Shawna Ferris
Shawna Ferris focuses on the areas of sex work and prostitution studies, critical race studies, decolonization and violence against women, with an emphasis on representation and resistance. Her current research examines anti-violence, anti-racism and decolonization-oriented commemorative activism stemming from the growing number of missing and murdered women in urban centres across Canada.
Mylène Gamache
Of mixed French and Métis ancestry, Dr. Mylène Gamache's work is committed to the decolonizing potential of dream-work and contemporary feminine storytelling. Her doctoral work attempts to read 'non-canonical' texts in ways which deliberately fail to settle on a fixed meaning or secure immediate understanding. Future research work involves assessing how a range of feminine texts write over or beyond settler-sanctioned forms of recognition and reconciliation.
Nancy Kang
Dr.

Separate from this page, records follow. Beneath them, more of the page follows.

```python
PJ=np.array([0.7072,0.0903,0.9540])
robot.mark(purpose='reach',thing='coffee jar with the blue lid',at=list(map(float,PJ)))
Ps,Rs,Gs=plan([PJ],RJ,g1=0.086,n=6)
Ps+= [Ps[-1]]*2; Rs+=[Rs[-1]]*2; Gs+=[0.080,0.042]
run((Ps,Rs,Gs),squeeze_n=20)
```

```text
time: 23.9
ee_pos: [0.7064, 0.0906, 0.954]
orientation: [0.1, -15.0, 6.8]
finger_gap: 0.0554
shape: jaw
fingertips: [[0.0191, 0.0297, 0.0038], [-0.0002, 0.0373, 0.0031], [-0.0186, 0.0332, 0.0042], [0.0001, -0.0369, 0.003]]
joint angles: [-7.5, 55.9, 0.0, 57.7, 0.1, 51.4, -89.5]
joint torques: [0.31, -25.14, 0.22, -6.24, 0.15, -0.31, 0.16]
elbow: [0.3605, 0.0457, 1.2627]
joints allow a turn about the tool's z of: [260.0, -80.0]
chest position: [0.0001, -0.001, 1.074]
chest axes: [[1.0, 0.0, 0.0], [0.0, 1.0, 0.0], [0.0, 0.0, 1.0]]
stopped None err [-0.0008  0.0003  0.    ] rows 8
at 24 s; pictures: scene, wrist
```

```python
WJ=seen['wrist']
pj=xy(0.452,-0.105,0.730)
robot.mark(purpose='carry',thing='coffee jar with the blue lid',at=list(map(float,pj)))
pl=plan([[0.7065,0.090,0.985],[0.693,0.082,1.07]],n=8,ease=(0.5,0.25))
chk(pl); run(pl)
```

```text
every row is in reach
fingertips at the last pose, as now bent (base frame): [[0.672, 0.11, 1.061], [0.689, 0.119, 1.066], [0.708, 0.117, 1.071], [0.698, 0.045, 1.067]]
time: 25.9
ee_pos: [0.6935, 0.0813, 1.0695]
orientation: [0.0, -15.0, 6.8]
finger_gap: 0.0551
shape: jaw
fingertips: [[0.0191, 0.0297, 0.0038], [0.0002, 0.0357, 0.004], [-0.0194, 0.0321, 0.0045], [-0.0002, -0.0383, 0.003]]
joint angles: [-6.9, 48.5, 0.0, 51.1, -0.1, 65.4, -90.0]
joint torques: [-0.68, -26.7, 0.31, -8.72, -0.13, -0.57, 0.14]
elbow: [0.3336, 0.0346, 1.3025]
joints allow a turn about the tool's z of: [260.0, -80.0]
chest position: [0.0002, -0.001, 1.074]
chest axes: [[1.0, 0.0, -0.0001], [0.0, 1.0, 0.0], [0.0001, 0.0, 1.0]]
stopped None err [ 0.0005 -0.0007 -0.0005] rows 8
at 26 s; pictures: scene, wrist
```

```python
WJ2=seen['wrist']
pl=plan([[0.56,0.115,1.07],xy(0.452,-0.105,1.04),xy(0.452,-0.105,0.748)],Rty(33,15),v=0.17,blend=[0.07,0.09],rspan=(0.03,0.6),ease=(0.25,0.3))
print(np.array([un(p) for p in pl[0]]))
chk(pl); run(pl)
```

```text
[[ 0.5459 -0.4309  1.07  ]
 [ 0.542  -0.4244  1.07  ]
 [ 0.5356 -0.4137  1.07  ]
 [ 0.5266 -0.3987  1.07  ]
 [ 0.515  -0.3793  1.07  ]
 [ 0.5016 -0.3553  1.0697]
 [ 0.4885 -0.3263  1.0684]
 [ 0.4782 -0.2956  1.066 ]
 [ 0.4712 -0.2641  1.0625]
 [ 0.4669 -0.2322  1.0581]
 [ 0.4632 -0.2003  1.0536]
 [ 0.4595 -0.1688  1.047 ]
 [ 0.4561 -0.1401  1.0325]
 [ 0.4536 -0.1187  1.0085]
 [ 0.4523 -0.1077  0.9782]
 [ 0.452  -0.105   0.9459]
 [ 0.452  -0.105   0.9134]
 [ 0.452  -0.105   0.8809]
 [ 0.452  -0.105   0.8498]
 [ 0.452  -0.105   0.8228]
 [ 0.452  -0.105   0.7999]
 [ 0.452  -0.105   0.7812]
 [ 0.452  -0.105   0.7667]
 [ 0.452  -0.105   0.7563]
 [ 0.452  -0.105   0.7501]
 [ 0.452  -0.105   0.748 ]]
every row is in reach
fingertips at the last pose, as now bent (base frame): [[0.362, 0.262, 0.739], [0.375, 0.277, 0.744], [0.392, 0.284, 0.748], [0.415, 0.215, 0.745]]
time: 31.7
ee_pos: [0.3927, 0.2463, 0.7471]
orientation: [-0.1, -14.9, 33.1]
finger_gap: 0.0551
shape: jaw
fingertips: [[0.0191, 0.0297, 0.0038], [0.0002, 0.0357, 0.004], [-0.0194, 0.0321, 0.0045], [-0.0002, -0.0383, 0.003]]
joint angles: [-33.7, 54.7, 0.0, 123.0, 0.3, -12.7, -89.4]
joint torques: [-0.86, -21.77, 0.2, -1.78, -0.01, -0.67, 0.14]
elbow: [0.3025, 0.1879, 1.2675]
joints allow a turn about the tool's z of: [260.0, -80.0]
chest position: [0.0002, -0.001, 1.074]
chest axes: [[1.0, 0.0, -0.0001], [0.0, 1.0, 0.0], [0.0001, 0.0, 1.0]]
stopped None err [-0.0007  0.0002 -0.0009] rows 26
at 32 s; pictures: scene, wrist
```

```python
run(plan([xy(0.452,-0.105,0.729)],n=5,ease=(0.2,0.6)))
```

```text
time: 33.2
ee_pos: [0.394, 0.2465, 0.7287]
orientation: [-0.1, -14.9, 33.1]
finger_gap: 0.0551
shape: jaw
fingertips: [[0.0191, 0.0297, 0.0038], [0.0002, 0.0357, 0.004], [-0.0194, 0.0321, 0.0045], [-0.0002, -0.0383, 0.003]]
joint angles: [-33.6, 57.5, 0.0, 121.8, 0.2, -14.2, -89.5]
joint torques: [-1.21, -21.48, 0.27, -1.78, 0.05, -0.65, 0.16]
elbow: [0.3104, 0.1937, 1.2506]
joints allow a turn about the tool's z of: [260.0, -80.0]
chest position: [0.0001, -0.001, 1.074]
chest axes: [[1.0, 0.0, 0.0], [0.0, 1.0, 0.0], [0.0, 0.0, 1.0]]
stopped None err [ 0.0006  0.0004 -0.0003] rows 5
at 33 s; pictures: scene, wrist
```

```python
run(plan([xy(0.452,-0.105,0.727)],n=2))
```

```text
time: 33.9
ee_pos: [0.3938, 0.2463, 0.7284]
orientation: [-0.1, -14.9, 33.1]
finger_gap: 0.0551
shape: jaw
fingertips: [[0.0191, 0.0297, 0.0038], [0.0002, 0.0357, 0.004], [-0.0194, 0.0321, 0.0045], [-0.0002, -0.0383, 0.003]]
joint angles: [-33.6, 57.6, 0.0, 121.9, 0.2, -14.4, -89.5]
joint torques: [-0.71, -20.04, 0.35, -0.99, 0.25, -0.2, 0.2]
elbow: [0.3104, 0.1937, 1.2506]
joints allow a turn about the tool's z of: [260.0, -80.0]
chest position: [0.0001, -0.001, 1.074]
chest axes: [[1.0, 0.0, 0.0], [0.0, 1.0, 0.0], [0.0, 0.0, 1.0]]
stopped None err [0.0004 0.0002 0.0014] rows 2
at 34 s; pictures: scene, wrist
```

Nancy Kang specializes in transnational, multi-ethnic and diaspora women’s literature. Dr. Kang is the recipient of the Lieutenant Governor of Alberta’s Gold Medal for Academics and the Governor General of Canada’s Academic Medal. Her current research project examines narratives of alternative mothering, interracialism and manifestations of violence against women of colour in North America and beyond.
Liz Millward
Dr. Liz Millward holds a BA(Hons) from Nottingham University, and an MA and PhD in Women’s Studies from York University. Her research interests are in the history and geography of women’s spaces, with a particular focus on the role of transportation and mobility in the development and spread of culture and community.
Adele Perry
Dr. Adele Perry is the Director for the UM Centre for Human Rights Research. Her research focuses on Canadian colonialism, transnationalism and migration in relation to gender and sexuality.
Jocelyn Thorpe
A passionate assistant professor, Dr. Jocelyn Thorpe’s research research examines the history and legacies of colonialism in the Canadian context, seeking to understand how past discourses and relationships of power lead to and naturalize present-day social and environmental inequities. Drawing from critical race, feminist and environmental studies scholarship, her work aims to open up possibilities for just relationships to emerge among humans and between humans and the non-human world.